Posted:Mar 27, 2015 3:08 pm
Last Updated:Mar 28, 2015 7:40 am
13282 Views

A company in CT has retained me to retool their sales and marketing capabilities / strategy. After 10 years of flat revenue, they think they need a change. Ya think?

Anyway, I was supposed to be on site for meetings a few weeks ago but my flights were cancelled due to weather. So, we rescheduled for this week. Last Friday, I get a call from the saying his sales manager wouldn't be in the office this week and that perhaps we should reschedule for next week. Uh, yeah your ineffective sales manager should definitely be in our meetings. So, I change my flights and tell him I'll be on site next Wed/Thurs. All is good.

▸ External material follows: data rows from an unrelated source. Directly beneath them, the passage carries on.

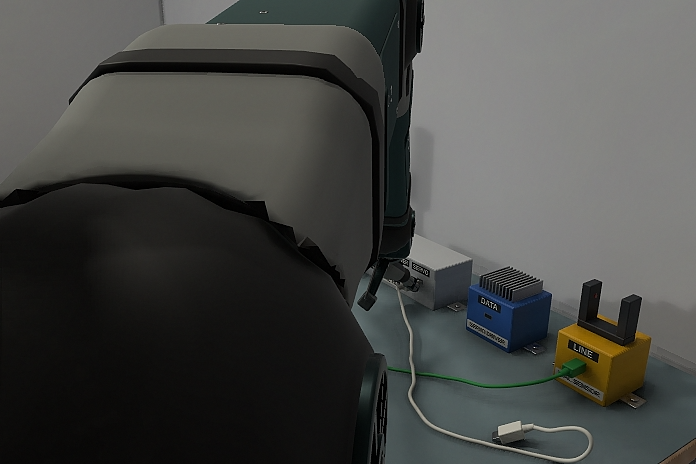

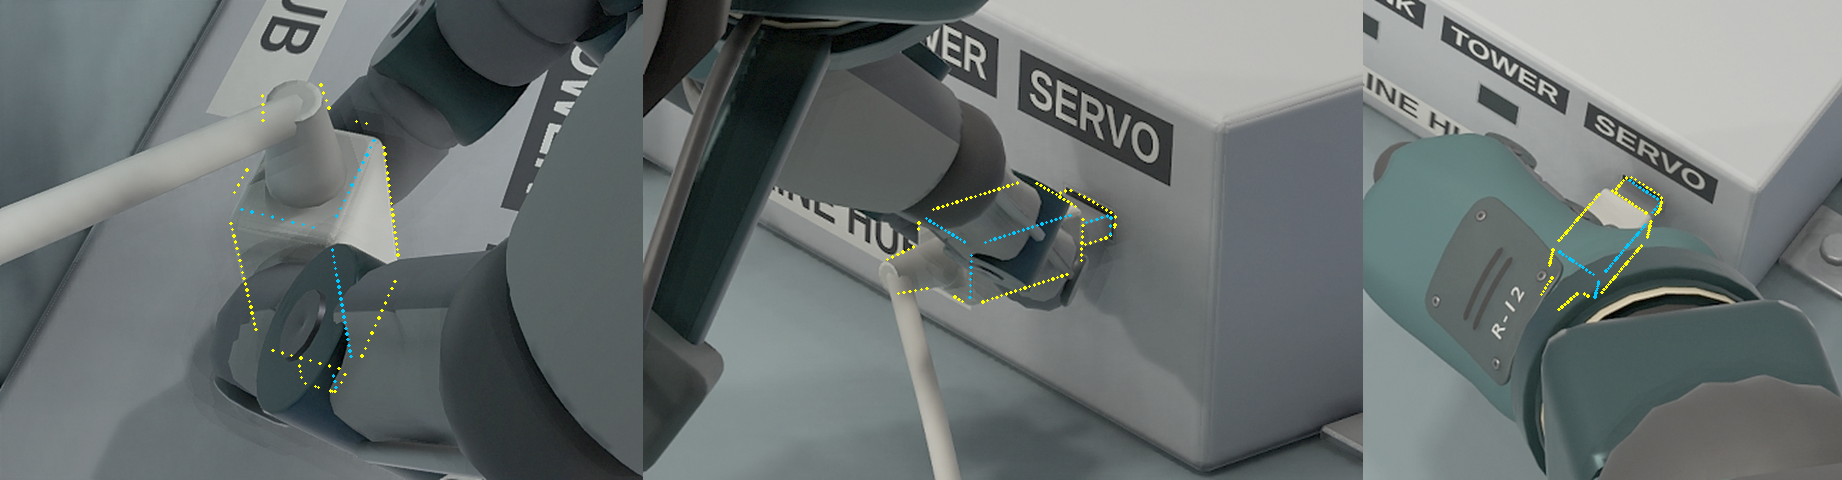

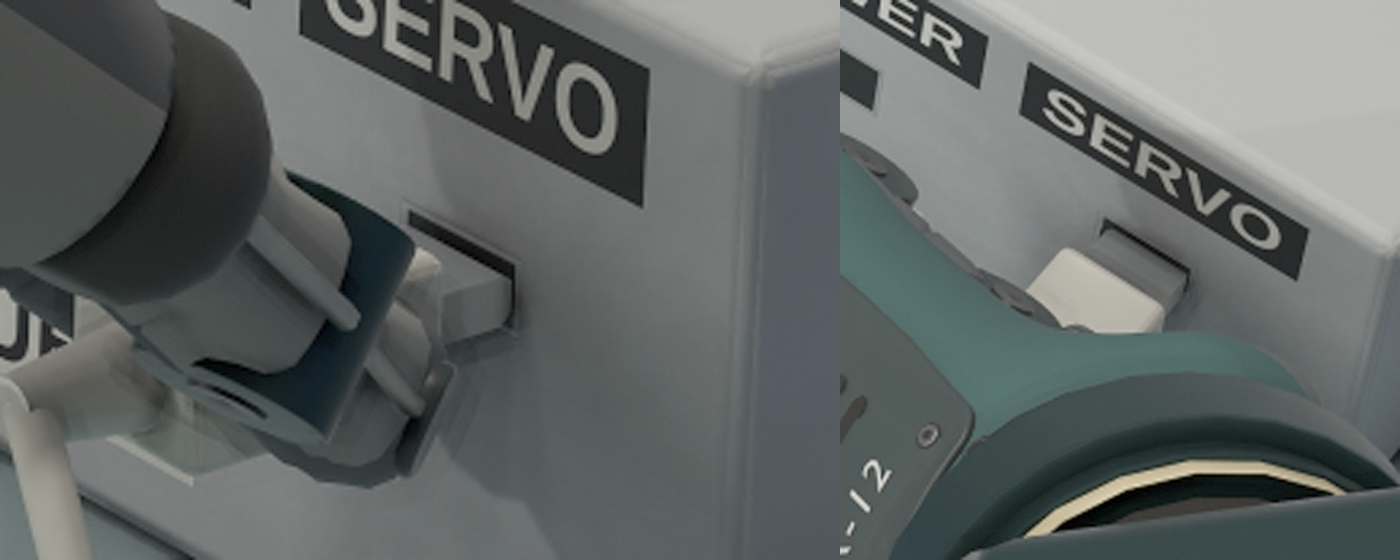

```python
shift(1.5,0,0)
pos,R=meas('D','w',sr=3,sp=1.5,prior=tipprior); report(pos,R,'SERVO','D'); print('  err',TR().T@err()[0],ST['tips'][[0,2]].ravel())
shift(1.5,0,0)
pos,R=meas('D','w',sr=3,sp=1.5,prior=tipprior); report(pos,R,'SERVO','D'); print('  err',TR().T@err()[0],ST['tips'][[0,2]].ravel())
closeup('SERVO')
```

Wrong...I get another call from him this afternoon saying he forgot Easter was next weekend; he has family plans from Wed p.m. onward. Can I come up for Monday and Tuesday. Sure.... At least he told me he'd pick up the change fees outside of the contract (in which he paid me a flat expense figure). But Jesus, can you get your shit together??? No wonder you're stuck in no growth hell.

Okay, I'm done ranting. Now get off my lawn!
0 Comments
Loss of a Friend
Posted:Jan 28, 2015 7:28 am
Last Updated:Jan 28, 2015 12:07 pm
16785 Views

It's strange fascinating how we react to certain events in our lives. Rob was a colleague of mine, based in the Netherlands, from a previous company. While I was there, our mutual respect for each others abilities forged a friendship. We were both complete motorheads and Formula 1 fanatics and would debate various aspects of drivers and teams whenever we saw each other, chatted on the phone, or traded emails. We'd wind up getting together two or three times per year; sometimes in Holland, others in the US.

When I moved to another company, Rob and I kind of lost touch, as often happens. We'd fire off the occasional email to one another but we probably went four or so years without any interaction. About a year ago, I learned Rob had cancer that, short of a miracle, was terminal. I reached out to him and we exchanged a few notes back and forth, catching up and bitching about the new rules in Formula 1.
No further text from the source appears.